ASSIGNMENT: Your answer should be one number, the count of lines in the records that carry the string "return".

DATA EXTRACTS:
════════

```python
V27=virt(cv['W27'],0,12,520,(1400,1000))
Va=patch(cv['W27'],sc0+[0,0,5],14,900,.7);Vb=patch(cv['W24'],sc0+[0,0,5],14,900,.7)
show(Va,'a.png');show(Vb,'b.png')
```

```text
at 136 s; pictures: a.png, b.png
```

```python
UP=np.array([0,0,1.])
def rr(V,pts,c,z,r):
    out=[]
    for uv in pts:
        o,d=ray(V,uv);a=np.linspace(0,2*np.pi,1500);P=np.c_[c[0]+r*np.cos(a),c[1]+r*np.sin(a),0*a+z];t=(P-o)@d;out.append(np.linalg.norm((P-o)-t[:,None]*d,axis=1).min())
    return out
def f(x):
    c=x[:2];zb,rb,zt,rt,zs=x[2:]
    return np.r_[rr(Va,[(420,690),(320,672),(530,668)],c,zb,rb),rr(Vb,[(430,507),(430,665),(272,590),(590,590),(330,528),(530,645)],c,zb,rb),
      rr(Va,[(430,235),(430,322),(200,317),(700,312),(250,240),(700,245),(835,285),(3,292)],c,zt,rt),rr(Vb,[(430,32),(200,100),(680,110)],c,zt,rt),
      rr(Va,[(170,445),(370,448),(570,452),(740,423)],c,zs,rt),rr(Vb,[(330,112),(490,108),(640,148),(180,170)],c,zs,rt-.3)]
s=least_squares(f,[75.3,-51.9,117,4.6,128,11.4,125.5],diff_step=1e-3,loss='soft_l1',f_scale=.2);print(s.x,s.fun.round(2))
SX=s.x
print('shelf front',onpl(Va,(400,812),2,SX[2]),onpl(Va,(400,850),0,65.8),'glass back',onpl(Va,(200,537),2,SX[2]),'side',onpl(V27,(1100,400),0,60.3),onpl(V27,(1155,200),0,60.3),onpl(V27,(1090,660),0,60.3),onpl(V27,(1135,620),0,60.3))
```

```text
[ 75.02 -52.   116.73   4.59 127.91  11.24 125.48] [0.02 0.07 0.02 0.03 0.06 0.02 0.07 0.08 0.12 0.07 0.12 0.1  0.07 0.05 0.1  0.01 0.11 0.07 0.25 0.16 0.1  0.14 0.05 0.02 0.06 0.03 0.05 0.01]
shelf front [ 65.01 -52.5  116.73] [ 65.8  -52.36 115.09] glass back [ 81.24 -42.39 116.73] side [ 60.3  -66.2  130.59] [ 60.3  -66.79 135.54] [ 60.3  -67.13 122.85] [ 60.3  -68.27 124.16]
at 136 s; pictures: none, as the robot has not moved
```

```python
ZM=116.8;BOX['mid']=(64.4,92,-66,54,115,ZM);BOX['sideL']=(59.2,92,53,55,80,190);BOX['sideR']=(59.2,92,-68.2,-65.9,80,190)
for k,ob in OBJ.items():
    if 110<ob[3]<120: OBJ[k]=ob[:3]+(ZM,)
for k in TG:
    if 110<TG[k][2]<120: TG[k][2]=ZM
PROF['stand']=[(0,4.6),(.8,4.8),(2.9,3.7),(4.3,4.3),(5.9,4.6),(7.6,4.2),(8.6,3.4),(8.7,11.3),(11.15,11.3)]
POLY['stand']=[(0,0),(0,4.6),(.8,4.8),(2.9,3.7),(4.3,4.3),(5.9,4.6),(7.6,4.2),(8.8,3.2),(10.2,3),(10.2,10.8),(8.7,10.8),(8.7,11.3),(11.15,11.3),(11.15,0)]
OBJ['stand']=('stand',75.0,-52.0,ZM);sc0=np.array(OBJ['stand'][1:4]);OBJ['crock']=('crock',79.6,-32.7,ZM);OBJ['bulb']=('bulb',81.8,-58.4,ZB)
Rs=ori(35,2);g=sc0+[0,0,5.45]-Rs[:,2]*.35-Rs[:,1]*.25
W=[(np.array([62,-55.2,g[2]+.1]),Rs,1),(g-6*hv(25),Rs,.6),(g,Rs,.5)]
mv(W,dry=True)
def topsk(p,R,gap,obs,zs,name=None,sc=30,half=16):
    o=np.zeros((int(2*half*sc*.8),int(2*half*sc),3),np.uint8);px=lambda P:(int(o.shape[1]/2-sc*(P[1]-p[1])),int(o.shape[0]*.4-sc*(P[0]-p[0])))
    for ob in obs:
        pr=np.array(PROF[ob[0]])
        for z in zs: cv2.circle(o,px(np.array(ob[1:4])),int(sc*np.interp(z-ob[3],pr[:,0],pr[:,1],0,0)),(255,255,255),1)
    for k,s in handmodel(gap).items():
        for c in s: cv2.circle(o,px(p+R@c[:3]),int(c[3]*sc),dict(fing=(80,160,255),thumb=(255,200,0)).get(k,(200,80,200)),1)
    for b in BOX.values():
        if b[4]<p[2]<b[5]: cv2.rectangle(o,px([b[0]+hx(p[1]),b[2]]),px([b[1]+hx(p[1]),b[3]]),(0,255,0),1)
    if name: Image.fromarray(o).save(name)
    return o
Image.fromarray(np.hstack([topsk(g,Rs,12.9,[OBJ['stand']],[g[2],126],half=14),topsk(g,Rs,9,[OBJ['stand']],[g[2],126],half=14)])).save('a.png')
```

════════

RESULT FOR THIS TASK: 3